Verbund: der Wasserkraft-Profiteur

Veröffentlicht am 29.07.2009

Im benachbarten Österreich ist der Verbund-Konzern im ATX-Index das größte Unternehmen mit einer Marktkapitalisierung von fast 11 Mrd. EUR, hierzulande dagegen ist der österreichische Stromerzeuger kaum bekannt. Doch das ändert sich gerade. Denn Verbund hat kürzlich von der deutschen E.ON AG insgesamt 13 Wasserkraftwerke am bayerischen Inn mit einer Leistung von 312 MW gekauft – und damit schlägt das Unternehmen nun auch in deutschen Medien stärker auf.


Als Stromerzeuger setzt das Unternehmen ungewöhnlich stark auf Wasserkraft. Allein 120 Wasserkraftwerke werden in Österreich betrieben. Ansonsten findet sich nur ein einziges Solarkraftwerk und ein Onshore- Windkraftwerk in den Büchern des Verbunds.

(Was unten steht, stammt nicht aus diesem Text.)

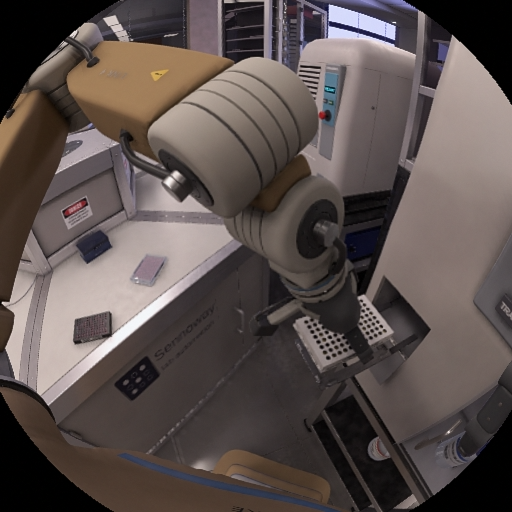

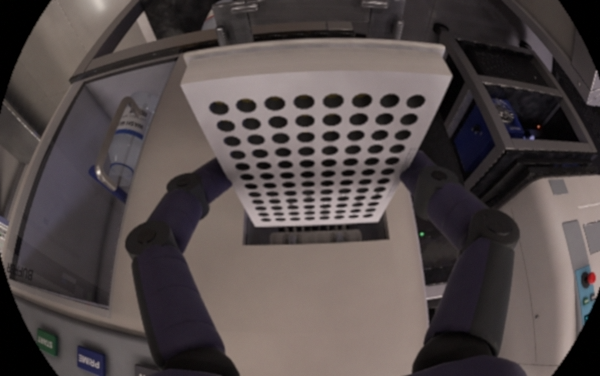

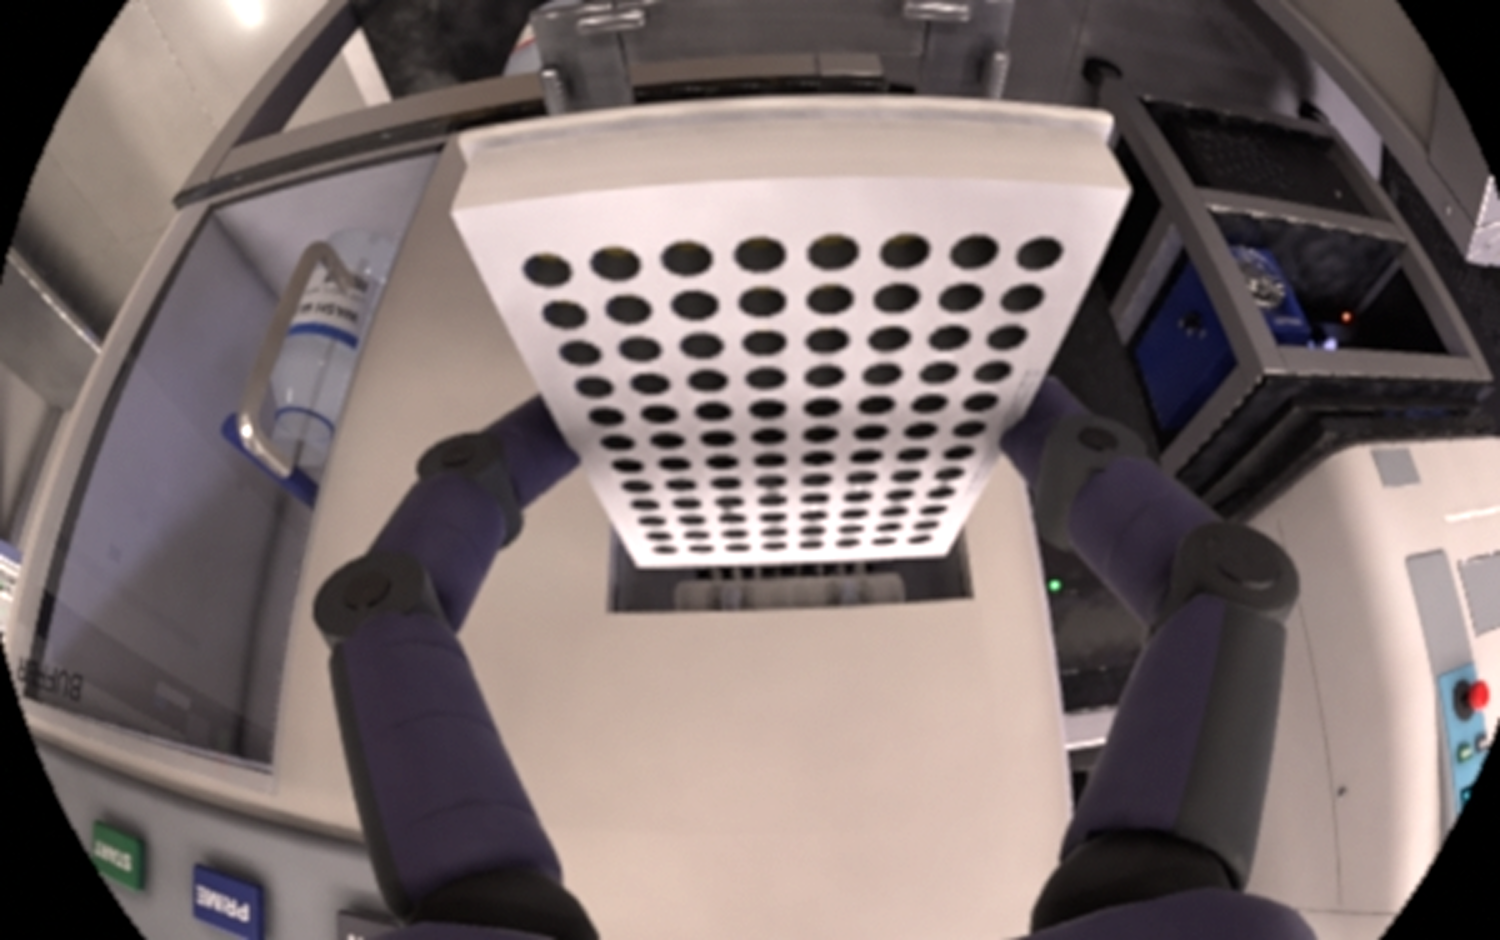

Der Fokus hat freilich Methode: »Wasserkraftstrom ist gut für Spitzenstrom, und hat deshalb eine hohe Wertigkeit«, erläutert Verbund-Chef Wolfgang Anzengruber im Gespräch mit BetaFaktor.de. Der Verbund fährt deshalb auch ziemlich regelmäßig eine hohe EBIT-Marge von 30% bis 32% ein. Das operative Ergebnis beträgt typischerweise um die 1 Mrd. EUR.

Aber nicht nur wegen den neu hinzugekommenen Inn-Kraftwerken steht Anzengruber derzeit auf dem Gaspedal. Er will auch auf dem Stromerzeugungsmarkt in Frankreich, Italien und der Türkei eine wichtigere Rolle spielen. Sein Credo hier sind Joint-Ventures und Partnerschaften, mit denen er in diesen Ländern rund 10% des Marktes erobern will. »Mit Partnerschaften geht es zwar langsamer, aber dafür haben wir nie Probleme mit Impairment-Test«, unterstreicht Anzengruber seine Langfriststrategie.

Von dem Trend zu alternativen Energien wie Fotovoltaik oder Windkraft profitiert das österreichische Unternehmen indirekt. »Wenn der Wind in Norddeutschland an einem Sonntag stark bläst, dann muss jemand den Strom abnehmen«, erläutert der Verbund-Chef. Dann gebe es diesen überschüssigen Strom extrem billig, den der Verbund dazu nutzt, in seine Speicherkraftwerke Wasser hochzupumpen. Und in Spitzenzeiten steht der Verbund parat, damit schnell teureren Strom liefern zu können.

Für die Zukunft hat Anzengruber einen interessanten Trend ausgemacht: die bevorstehende Einführung von Elektroautos. Davon will er natürlich profitieren: »Da wollen wir nicht abseits stehen.« Als größter Stromerzeuger Österreichs denkt er an ein Netz von E-Tankstellen. Das würde auch interessante Möglichkeiten für eine bessere Auslastung des Netzes bringen. Smart-Grids lautet hierzu das Stichwort; heißt, dass man E-Autos zu Zeiten »betanken« könnte, wenn der Stromverbrauch landesweit gerade niedrig und billiger ist. Und in Spitzenzeiten könnte man evtl. Strom aus den Autobatterien abzapfen – und den Autobesitzer mit entsprechend niedrigeren Gebühren dafür natürlich belohnen. Doch das ist Zukunftsmusik. Für 2009 rechnet Anzengruber bei den Verbundzahlen mit keinen wesentlichen Änderungen gegenüber 2008: »Auch unsere Industriekunden spüren logischerweise die Wirtschaftskrise. « Dafür kann der Verbund sein aktuelles Investitionsprogramm günstig refinanzieren. Im Q1/09 gingen alle Eckdaten einen kleinen Tick gegenüber dem Vorjahr zurück, und das dürfte wohl auch der Trend fürs Q2/09 sein. Da die Wirtschaft gerade wieder etwas Tritt zu fassen scheint, rechnet Anzengruber verständlicherweise, dass im zweiten Halbjahr die kleinen Rückschritte wieder ausgebügelt werden. Der operative Cashflow wird freilich wegen der hohen Investitionen (u.a. der Kauf der Inn-Kraftwerke) in diesem Jahr deutlich negativ sein. 2010 avisiert der Verbund-Lenker aber auch hier wieder positive Zahlen.

Kurzfristig könnten wir uns vorstellen, dass der Verbund-Kurs noch mal Richtung der 30 EUR tendiert. Aber längerfristig sollten alte Hochs bei 60 EUR realistischer sein. Verbund ist ein typisch defensiver Wert, bei dem ein Engagement zudem mit einer Dividendenrendite von rund 3% versüßt wird.